It's around midnight last night, everyone's asleep, and I'm sitting at the computer trying to get some work done. As a night owl, this used to be the time when I was most productive. Now it seems it's the only time I can find to get caught up on schoolwork, paperwork, etc. Our days are busy. We don't even really get out much during our school week -- it's just the things at home that keep us busy: school, cooking, cleaning, doing laundry, chasing Oliver.
And so I've been sitting here trying to get ahead in history, reading about the medieval church, trying to remember things I know I've already read but have since forgotten. And then I move on to entering lessons into my Homeschool Tracker program. It was when I got to the geometry lessons that my mind started to wander and think about all the things on my to-do list: the stack of books I need to read (and another stack I'd like to read), the attic that needs to be cleaned out, the thank-you notes that I still need to write, the laundry that is piled up in the basket, and a thousand other things.
I sit here and think about Lillie, who went to bed not feeling well, and I sneak in to check on her. She's sleeping and I stand for just a few seconds watching how peaceful she is compared to how fretful I am inside. I head back to my desk and I'm worrying about all the things I have to do and it begins to snowball. I think about college and graduation, and braces, and Mary Margaret getting her driver's license, and then I start to worry about Oliver's college even though he can't even read yet. I worry that Oliver won't have any friends when he gets older because all of my friends' kids will be in high school or college or even married when he's in grade school. And then I start to worry about having to buy a new air conditioner, even though it's January and our air conditioner isn't even broken. By this time I couldn't go to sleep even if I wanted to because I'm so fretful, thinking about the future and things I can't control.
I take a deep breath and remember the verse I can't live: Do not worry about tomorrow for tomorrow will worry about itself. Sufficient for the day is its own trouble. And I think about a sermon at our church several weeks ago, "Our Refuge and Strength," and remind myself to listen to it one more time because it hasn't quite sunk in. And then I glance over at my picture of Anne Marie, her eyes looking right at mine, and I remember. I remember God's faithfulness and that God has done the impossible -- He gave me strength to go one more day, and then one more, and then one more when I didn't think I would survive. People said that one day I would see the blessings in Anne Marie's death, but I didn't believe them. Yes, there is definitely heartache, but there is blessing. When I start to get overwhelmed, when I start to worry about the future and my children and the country and all the things I could worry about, I remember that I know that God is my refuge and my strength. He has been my refuge and my strength when my worst nightmare came true. So there is nothing too difficult for God -- I know that.

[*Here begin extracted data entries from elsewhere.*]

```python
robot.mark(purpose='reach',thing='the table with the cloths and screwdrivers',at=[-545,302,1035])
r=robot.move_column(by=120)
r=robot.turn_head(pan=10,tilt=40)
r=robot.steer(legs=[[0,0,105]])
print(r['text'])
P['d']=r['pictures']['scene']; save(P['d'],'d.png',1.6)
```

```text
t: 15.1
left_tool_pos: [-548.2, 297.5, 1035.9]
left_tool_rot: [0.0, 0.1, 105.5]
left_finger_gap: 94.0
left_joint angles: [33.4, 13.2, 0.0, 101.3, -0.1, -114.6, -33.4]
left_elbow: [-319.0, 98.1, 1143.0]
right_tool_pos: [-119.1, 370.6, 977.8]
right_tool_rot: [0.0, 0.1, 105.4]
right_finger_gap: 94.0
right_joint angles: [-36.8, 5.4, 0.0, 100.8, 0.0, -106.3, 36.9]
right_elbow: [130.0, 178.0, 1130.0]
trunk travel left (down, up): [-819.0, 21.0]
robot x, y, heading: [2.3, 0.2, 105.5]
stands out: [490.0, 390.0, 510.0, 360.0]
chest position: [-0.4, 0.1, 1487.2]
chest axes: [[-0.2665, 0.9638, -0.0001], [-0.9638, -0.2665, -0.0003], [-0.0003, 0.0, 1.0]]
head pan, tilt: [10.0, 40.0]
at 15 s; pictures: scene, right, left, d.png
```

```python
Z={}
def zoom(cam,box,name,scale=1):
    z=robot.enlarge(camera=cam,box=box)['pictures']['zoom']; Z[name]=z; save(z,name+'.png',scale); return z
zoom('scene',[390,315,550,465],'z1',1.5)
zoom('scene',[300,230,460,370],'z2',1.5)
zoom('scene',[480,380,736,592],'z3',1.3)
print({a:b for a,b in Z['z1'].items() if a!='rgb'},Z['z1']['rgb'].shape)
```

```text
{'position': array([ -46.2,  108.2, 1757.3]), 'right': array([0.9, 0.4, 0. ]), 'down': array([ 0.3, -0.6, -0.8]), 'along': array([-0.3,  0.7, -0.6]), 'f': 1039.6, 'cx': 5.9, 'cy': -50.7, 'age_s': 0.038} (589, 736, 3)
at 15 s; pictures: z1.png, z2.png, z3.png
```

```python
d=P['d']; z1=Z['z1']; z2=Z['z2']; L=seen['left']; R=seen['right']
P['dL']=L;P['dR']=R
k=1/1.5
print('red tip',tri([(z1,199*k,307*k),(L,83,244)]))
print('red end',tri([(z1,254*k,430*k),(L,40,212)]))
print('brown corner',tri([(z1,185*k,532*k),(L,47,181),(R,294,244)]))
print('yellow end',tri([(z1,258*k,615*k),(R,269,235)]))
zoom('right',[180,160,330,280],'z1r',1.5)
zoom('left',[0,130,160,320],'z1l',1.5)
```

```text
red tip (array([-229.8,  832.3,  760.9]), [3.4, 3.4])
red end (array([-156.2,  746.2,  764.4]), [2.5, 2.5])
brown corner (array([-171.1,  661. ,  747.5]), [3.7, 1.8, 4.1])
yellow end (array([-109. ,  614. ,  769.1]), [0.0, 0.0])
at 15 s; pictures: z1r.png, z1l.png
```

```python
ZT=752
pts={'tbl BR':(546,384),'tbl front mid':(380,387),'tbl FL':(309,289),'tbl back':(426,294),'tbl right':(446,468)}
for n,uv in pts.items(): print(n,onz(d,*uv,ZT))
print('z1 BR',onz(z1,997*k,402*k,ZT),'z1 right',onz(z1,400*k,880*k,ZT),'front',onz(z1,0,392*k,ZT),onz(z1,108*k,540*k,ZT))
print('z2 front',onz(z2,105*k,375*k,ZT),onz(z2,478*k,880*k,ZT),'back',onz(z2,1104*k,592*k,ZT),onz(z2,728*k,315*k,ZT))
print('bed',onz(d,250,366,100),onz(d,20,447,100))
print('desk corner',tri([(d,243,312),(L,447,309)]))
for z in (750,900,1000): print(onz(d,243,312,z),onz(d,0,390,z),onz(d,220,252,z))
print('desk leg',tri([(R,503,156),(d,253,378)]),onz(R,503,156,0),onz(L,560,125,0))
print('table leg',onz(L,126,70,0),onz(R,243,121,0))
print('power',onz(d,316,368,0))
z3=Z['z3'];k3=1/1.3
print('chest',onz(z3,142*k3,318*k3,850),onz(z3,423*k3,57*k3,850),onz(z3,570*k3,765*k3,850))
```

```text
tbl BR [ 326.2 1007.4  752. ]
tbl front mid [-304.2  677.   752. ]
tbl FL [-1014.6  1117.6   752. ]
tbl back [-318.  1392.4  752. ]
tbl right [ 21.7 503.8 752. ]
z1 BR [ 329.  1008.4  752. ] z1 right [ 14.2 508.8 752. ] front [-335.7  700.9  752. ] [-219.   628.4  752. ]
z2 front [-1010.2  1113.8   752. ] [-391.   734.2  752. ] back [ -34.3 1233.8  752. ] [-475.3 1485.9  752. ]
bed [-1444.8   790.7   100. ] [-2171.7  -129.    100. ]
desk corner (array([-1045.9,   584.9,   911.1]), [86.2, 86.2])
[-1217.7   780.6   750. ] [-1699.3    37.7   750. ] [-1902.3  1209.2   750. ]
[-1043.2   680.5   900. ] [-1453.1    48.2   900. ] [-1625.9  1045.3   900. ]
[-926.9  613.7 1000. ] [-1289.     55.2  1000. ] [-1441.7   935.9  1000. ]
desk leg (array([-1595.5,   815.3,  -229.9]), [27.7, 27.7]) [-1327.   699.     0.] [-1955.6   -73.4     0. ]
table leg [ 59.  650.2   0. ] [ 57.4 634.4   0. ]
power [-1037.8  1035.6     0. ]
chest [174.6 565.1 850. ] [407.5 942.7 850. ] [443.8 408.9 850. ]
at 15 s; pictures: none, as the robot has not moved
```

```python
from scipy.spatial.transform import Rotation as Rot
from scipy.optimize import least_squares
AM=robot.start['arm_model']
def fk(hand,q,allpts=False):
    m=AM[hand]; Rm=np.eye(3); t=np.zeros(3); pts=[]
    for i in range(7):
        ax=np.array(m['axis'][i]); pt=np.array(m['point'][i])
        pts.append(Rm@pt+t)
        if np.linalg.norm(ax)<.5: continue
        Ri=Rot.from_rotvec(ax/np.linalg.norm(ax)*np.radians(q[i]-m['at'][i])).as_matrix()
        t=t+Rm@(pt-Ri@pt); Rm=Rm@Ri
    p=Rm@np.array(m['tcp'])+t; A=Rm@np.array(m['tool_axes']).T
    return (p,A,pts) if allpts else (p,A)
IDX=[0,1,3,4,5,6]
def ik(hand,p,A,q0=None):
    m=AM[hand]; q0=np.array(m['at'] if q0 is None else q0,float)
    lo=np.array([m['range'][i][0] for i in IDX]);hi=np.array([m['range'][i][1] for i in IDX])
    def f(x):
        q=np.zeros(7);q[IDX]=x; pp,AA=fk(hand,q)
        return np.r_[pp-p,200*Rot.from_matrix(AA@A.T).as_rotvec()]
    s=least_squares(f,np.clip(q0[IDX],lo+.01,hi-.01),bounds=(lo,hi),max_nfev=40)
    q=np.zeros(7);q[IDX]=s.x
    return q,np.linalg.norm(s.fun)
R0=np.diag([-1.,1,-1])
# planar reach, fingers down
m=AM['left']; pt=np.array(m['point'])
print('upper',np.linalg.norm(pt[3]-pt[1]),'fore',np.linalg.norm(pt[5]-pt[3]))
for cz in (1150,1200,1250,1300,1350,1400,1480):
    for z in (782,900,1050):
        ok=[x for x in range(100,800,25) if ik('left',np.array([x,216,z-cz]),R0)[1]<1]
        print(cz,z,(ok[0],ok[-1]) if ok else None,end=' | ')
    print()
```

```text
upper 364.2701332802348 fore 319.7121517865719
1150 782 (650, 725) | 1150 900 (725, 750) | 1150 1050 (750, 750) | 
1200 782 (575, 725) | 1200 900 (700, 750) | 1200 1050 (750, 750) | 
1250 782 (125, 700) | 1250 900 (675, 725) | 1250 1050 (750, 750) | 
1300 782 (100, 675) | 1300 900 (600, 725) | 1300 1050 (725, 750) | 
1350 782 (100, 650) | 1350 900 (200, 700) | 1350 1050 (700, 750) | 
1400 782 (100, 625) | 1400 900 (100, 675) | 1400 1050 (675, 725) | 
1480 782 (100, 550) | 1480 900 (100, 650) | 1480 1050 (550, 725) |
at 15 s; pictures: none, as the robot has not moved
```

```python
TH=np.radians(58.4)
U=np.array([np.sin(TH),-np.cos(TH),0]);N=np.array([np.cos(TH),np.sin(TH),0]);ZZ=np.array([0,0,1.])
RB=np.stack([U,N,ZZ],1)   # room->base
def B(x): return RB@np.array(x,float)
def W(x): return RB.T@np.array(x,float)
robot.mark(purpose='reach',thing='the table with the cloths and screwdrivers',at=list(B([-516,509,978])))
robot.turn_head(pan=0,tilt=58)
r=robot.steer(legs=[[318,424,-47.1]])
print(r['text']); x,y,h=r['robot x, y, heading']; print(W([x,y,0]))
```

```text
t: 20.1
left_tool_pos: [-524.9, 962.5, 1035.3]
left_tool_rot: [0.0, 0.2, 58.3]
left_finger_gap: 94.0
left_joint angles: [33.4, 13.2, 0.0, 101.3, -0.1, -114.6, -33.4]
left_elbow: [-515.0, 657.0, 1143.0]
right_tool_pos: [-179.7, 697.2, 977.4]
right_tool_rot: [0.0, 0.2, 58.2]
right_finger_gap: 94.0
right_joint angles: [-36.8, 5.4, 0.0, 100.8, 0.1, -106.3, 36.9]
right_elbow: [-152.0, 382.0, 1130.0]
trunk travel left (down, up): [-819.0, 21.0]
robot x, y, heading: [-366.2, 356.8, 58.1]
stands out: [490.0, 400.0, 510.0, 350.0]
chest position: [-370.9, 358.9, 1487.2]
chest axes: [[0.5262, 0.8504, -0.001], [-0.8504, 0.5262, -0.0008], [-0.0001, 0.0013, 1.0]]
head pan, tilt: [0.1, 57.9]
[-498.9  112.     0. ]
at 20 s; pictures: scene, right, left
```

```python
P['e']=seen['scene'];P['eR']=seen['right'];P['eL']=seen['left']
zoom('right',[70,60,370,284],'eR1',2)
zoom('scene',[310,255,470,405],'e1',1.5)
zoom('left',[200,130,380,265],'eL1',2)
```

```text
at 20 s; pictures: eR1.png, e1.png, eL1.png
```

So I sit and confess my worry and fear. I confess that I take my comfortable middle-class life for granted. My problems at the moment are insignificant when I think about mothers who watch their babies starve. I wonder to myself why I always focus on the hard things instead of thanking God for all the good things. Why do I worry about having time in my day for everything that seems so urgent instead of thanking him for so many good things. I thank him that He loved me enough to send his Son to pay for my sin -- isn't that enough? Why don't I spend time letting that soak into every nook and cranny of my being? Maybe then I wouldn't worry so much.
And then through the baby monitor I hear the rustle of covers and I hear the softest little voice call out, "Mama." It's so soft and gentle I can barely hear it. I go in and Oliver is sitting up in bed with his blankie. "Mama," he says again.
"Hi angel," I say. "Mama's here." And I pick him up and breathe in his Baby Magic smell. I take him into our big bed and curl up with him. He snuggles into me and rubs my arm as he holds onto his blanket. I lie there as he falls back asleep, thanking God for him and his siblings. I repent again of my thankless, fretful heart because even though I've just done that I feel like I need to do it again. Oliver is peaceful and quiet and I start to get sleepy listening to his even breaths. I get up and go back to my computer for just a bit longer. I pray again, asking the Lord to help me -- help me see His gifts and his faithfulness, help me believe His promises and trust Him for everything. Help me to be a wife and mother that reflects Christ instead of one that is frazzled and grumpy. I turn out the lights and check on all the kids one more time and head towards bed, knowing that Oliver will be up bright and early, ready to play as soon as his feet hit the ground. I fall asleep next to Oliver, both of us peaceful. Thank you, Lord, for this life and this family. Thank you.